Optimal Portfolio under Fractional Stochastic Environment
Rough stochastic volatility models have attracted a lot of attention recently, in particular for the linear option pricing problem. In this talk, starting with power utilities, we propose to use a martingale distortion representation of the optimal value function for the nonlinear asset allocation problem in a (non-Markovian) fractional stochastic environment (for all Hurst index H ∈ (0, 1)). We rigorously establish a ﬁrst order approximation of the optimal value, when the return and volatility of the underlying asset are functions of a stationary slowly varying fractional Ornstein-Uhlenbeck process. We prove that this approximation can be also generated by the zeroth order trading strategy providing an explicit strategy which is asymptotically optimal in all admissible controls. Furthermore, we extend the discussion to general utility functions, and obtain the asymptotic optimality of this strategy in a speciﬁc family of admissible strategies. If time permits, we will also discuss the problem under fast mean-reverting fractional stochastic environment. Joint work with Ruimeng Hu (UCSB).

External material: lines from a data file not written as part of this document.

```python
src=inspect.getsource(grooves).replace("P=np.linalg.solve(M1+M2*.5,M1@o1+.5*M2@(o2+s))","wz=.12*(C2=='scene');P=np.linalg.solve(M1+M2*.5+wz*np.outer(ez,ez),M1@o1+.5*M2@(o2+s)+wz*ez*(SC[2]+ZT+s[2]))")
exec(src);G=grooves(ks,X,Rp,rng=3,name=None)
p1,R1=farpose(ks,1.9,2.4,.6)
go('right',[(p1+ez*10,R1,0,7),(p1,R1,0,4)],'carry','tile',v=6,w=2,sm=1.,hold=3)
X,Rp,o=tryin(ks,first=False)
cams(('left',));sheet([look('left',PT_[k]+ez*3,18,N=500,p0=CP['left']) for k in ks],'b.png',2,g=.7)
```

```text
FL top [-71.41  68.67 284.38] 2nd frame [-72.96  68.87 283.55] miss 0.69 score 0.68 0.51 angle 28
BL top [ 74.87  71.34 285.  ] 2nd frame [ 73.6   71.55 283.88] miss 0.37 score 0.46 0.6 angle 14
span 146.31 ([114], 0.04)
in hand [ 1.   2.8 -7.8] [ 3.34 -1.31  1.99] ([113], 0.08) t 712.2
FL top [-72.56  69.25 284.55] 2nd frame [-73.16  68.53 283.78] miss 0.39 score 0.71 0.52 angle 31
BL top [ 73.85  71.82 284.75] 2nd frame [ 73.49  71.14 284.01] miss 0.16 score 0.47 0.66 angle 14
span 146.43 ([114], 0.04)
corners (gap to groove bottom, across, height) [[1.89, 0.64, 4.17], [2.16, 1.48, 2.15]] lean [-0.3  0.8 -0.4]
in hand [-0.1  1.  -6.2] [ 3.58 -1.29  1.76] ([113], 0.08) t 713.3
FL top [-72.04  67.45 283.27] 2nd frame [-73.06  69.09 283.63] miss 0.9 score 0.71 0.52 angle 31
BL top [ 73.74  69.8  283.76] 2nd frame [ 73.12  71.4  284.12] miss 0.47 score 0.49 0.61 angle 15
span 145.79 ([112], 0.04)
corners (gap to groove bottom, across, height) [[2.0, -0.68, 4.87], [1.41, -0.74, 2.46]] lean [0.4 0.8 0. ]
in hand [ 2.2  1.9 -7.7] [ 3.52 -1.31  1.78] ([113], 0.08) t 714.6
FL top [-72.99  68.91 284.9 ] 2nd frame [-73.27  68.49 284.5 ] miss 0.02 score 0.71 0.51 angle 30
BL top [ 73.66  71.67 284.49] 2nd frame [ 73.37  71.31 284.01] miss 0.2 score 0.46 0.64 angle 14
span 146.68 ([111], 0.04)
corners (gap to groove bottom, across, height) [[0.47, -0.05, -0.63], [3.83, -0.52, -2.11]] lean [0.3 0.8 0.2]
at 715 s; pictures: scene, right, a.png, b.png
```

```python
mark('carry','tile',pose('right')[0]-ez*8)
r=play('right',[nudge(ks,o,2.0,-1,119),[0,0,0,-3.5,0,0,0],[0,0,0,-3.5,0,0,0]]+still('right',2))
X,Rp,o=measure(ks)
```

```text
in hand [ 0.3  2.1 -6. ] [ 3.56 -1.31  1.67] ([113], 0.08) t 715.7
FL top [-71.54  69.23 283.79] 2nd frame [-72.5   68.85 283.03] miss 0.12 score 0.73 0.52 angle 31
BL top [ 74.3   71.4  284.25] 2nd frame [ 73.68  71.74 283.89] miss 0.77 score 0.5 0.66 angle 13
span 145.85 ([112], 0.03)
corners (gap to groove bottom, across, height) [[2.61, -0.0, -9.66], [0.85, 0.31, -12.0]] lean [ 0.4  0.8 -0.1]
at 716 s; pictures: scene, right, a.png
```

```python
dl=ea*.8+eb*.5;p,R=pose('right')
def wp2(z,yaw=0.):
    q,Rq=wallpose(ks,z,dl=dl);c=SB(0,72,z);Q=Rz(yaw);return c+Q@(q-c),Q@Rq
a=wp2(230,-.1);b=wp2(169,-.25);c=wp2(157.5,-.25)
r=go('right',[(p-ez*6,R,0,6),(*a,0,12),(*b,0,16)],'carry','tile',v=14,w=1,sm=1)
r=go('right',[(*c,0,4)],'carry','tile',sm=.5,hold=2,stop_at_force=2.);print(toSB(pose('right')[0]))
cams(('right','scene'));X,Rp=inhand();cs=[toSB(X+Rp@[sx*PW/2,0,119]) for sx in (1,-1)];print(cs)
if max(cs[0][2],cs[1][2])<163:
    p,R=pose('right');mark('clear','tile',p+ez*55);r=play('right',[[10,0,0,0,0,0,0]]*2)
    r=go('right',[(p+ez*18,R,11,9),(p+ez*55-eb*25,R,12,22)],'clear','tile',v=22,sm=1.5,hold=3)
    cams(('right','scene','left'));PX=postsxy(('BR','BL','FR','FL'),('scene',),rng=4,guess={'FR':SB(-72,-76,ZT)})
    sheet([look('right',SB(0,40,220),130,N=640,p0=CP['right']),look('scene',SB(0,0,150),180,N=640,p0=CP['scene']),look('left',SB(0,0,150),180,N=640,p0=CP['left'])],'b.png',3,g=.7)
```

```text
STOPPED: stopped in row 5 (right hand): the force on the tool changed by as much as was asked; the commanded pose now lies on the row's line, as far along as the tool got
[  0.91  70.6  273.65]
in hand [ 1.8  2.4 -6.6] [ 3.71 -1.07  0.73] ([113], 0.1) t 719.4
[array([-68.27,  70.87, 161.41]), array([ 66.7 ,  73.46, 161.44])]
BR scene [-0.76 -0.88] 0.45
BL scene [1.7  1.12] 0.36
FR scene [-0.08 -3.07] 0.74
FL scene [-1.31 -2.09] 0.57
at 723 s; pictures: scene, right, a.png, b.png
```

The conformal continuum random tree
The Continuum Random Tree, introduced by Aldous in the 90’s, arises in numerous
diﬀerent ways, for instance as the scaling limit of large uniform trees, via Brownian excursions, or
via a Poisson point processes. It carries a natural structure as a metric measure space and has
recently featured prominently in the LeGall’s and Miermont’s work on the Brownian map, as well
as Duplantier’s, Miller’s and Sheﬃeld’s Brownian sphere. Beginning from basic deﬁnitions, I will
describe some of the highlights of this emerging theory such as connections to Liouville Quantum
Gravity, and will describe how to draw the CRT in the plane in a conformally natural way.